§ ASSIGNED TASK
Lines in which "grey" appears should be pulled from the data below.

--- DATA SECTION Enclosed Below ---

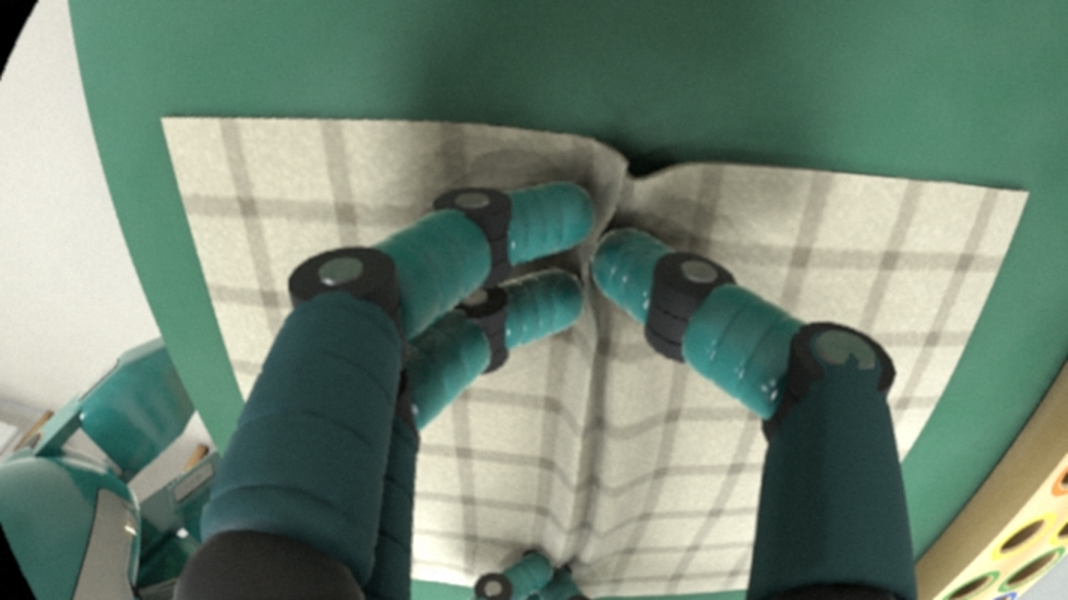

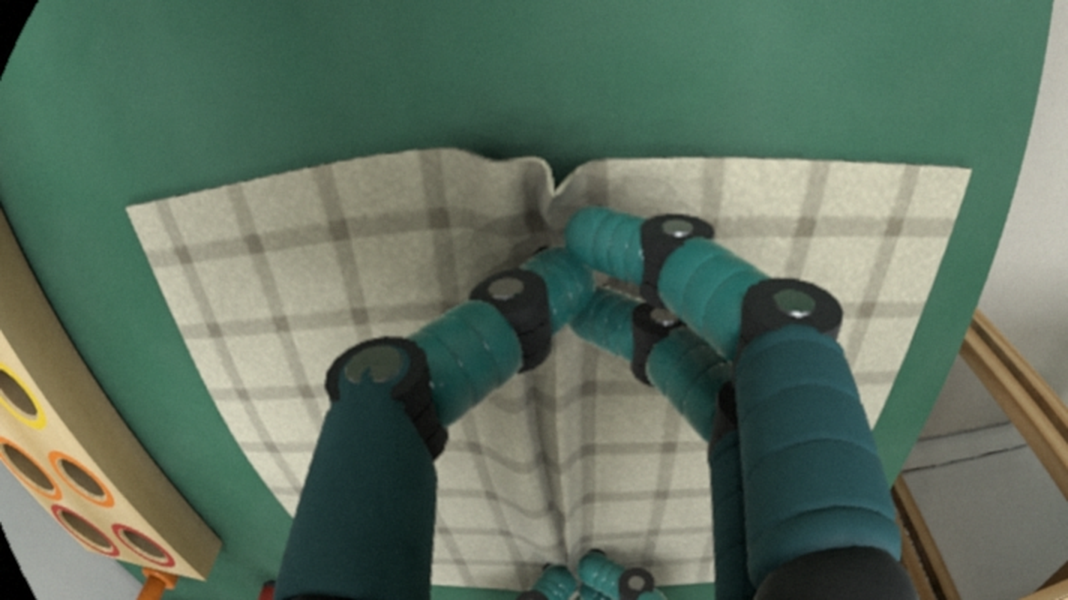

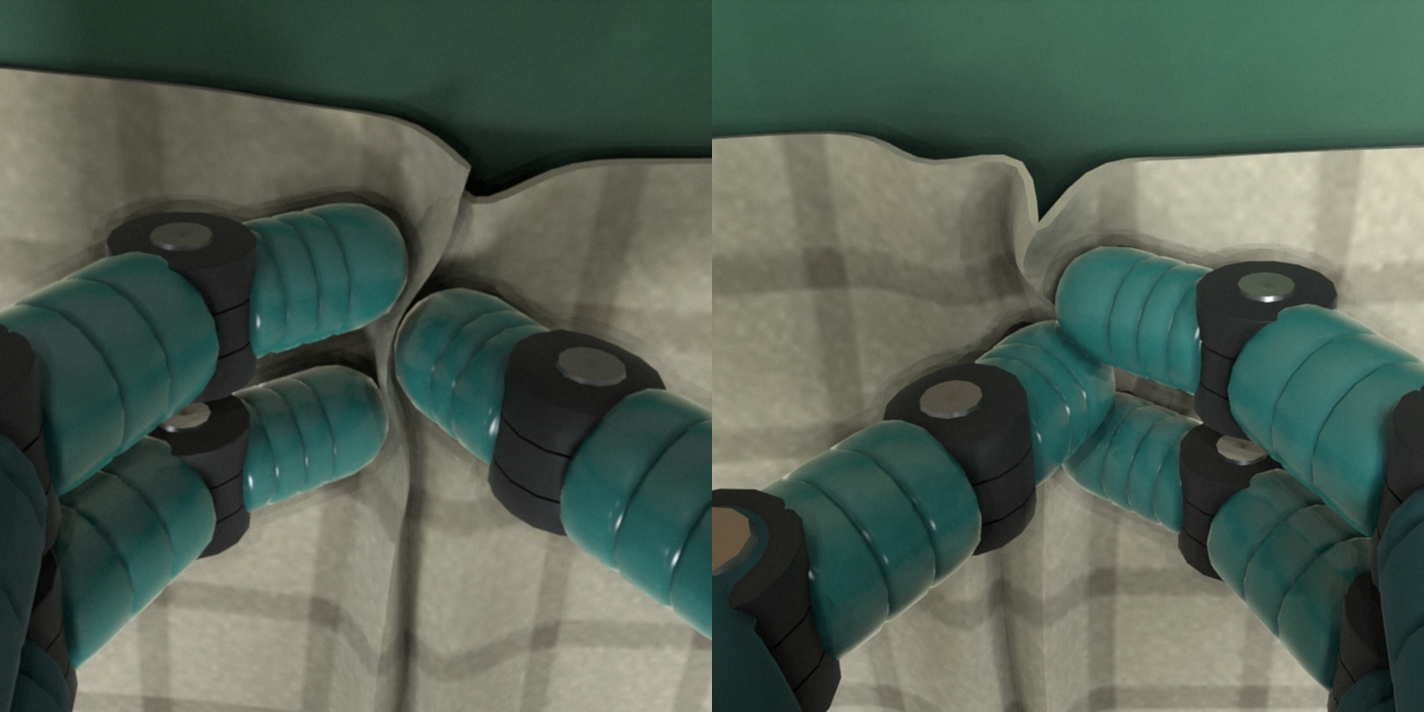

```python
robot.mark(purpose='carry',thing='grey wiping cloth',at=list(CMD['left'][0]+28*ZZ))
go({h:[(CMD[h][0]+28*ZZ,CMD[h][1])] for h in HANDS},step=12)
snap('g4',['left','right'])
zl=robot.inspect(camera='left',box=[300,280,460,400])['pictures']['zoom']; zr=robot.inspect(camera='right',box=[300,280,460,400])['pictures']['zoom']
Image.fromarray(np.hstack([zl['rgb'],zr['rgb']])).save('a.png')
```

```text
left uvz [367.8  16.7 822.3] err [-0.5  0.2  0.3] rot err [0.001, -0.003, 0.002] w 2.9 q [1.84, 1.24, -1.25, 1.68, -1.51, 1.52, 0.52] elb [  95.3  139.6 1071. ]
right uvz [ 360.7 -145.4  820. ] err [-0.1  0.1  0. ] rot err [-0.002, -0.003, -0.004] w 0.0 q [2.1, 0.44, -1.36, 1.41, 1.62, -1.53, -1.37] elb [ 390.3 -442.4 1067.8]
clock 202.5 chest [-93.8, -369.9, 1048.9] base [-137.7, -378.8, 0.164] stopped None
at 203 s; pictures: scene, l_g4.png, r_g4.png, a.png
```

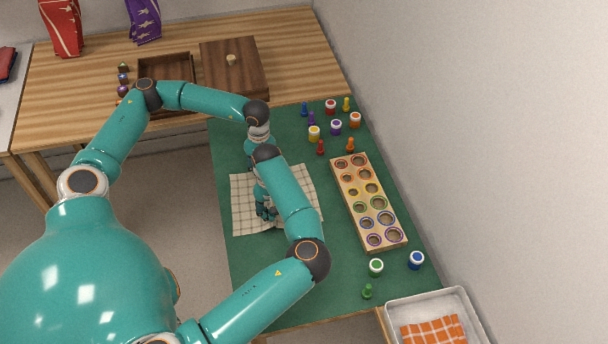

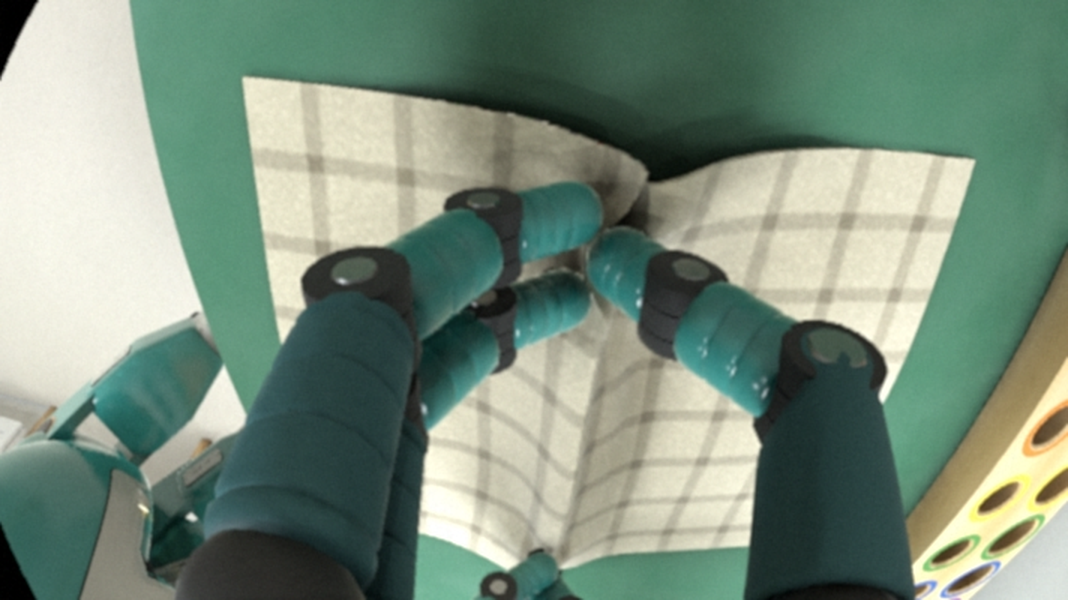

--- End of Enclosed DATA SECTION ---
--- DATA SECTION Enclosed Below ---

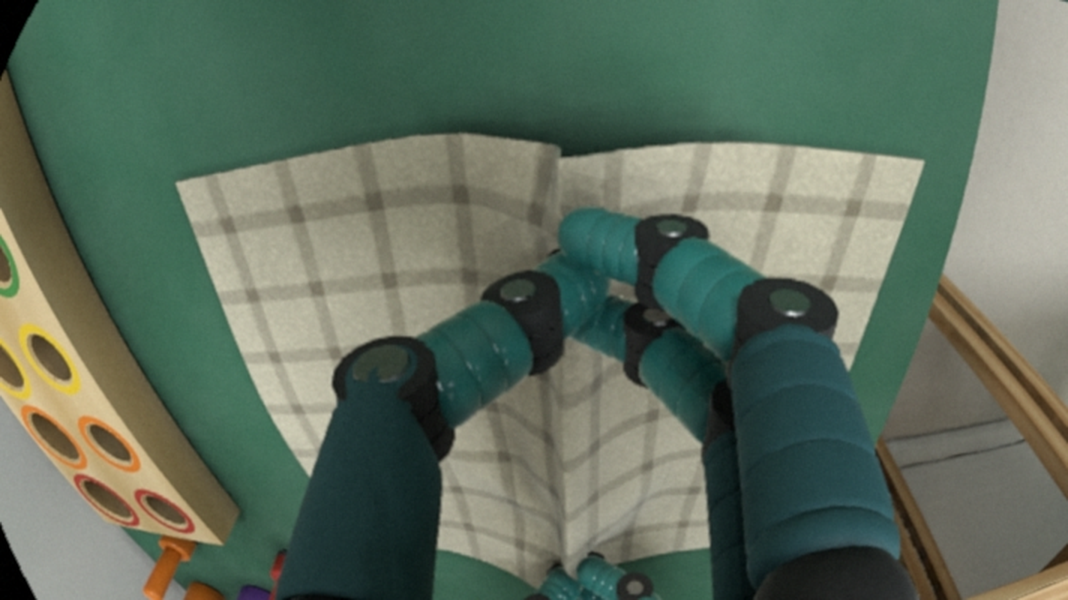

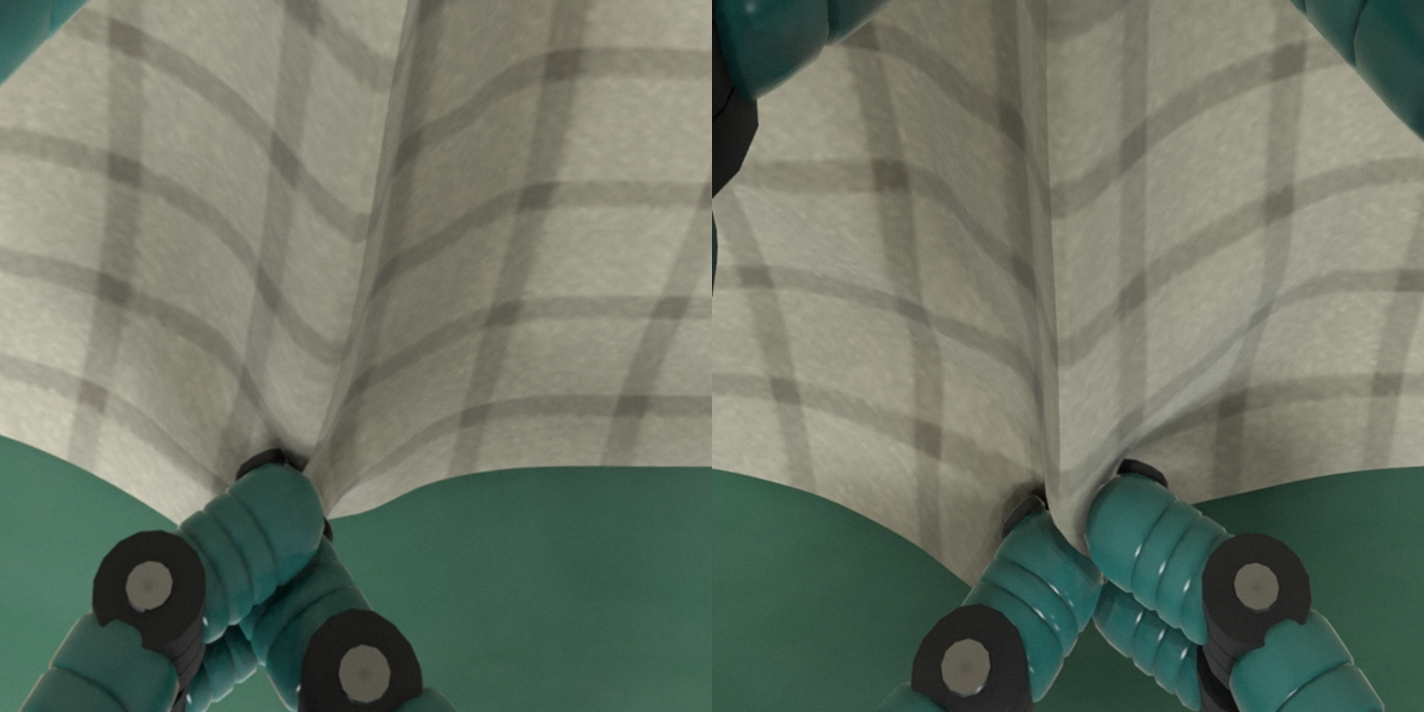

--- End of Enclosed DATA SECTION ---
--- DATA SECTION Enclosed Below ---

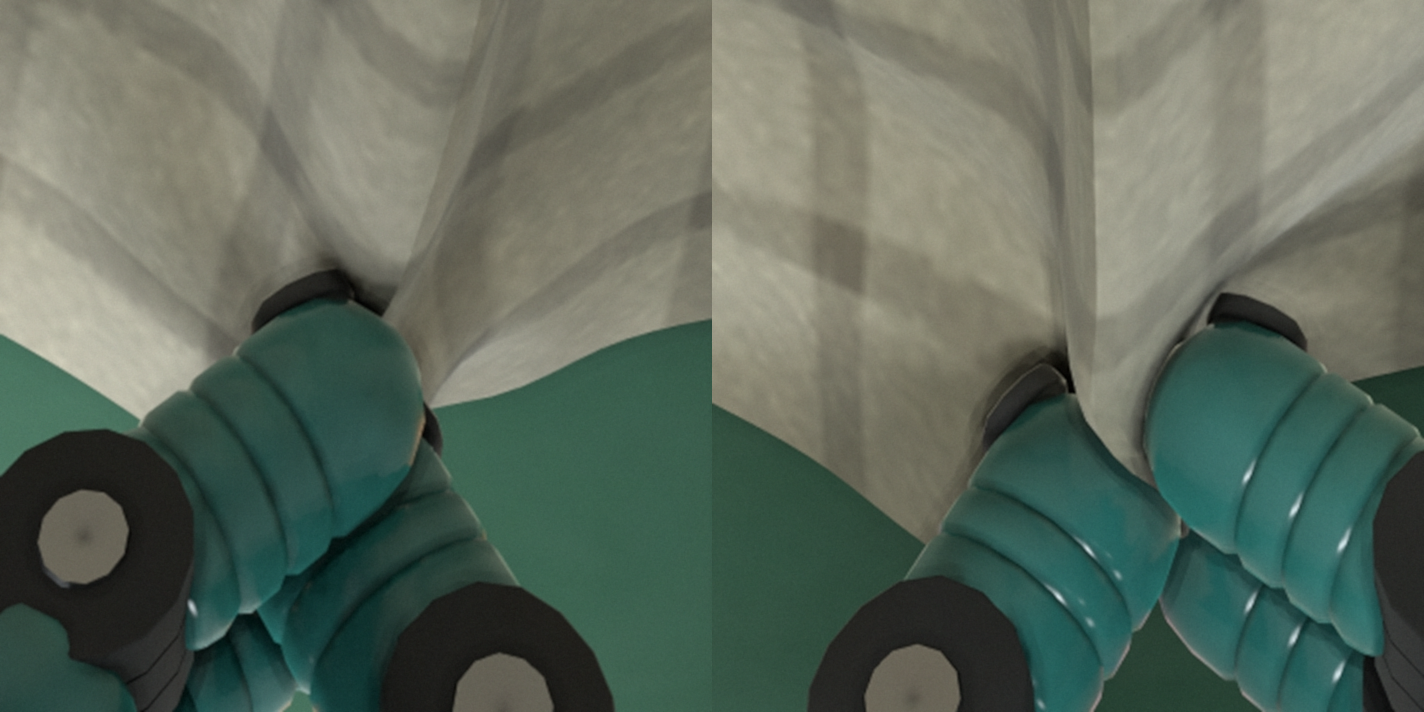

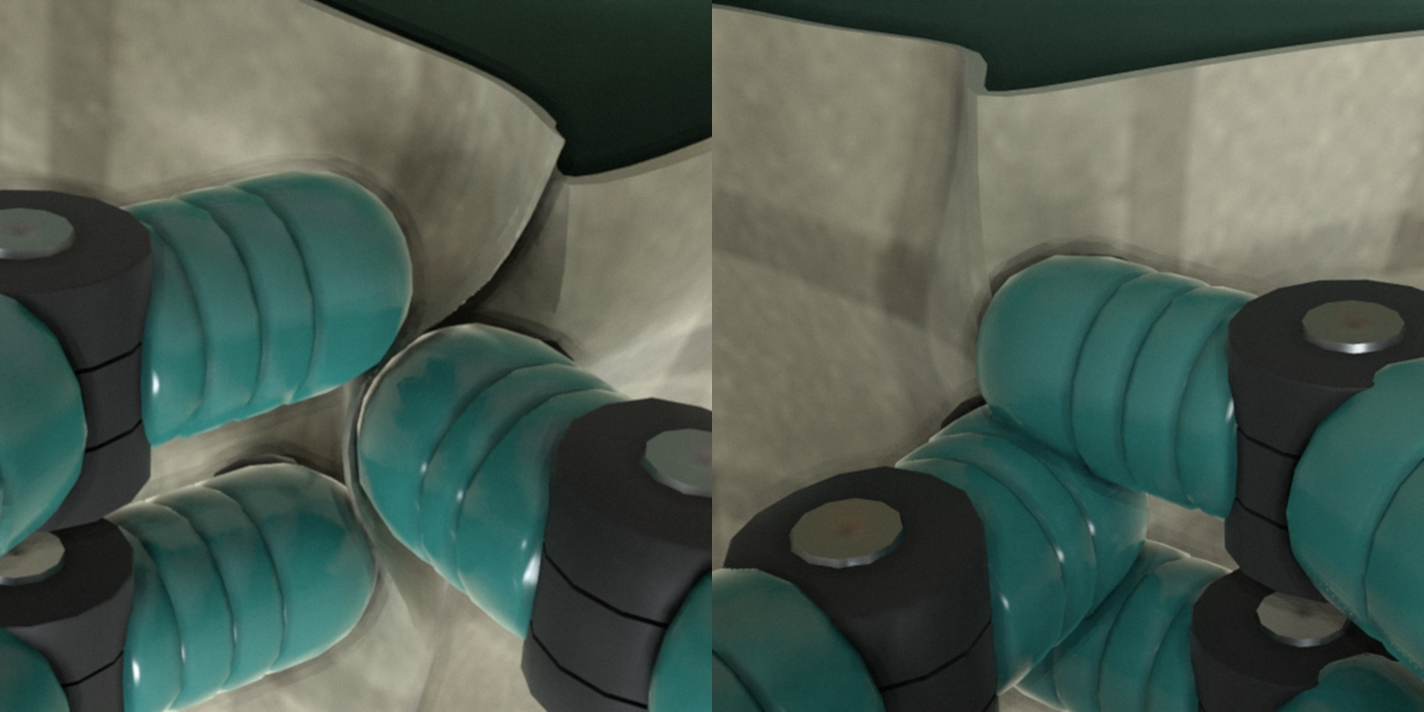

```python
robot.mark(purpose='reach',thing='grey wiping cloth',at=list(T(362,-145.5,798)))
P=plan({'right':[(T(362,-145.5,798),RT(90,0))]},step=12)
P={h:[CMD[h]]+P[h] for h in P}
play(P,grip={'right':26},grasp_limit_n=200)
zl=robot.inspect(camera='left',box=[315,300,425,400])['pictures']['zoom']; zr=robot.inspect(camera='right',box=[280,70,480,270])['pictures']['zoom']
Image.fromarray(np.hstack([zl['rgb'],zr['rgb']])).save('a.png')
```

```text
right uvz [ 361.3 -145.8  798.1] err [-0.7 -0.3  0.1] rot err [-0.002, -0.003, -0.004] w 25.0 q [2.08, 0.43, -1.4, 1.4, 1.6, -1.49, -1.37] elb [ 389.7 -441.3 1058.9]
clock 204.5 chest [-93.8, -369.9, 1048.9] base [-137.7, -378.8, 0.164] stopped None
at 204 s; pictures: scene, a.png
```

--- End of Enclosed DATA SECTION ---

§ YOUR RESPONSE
robot.mark(purpose='carry',thing='grey wiping cloth',at=list(CMD['left'][0]+28*ZZ))
robot.mark(purpose='reach',thing='grey wiping cloth',at=list(T(362,-145.5,798)))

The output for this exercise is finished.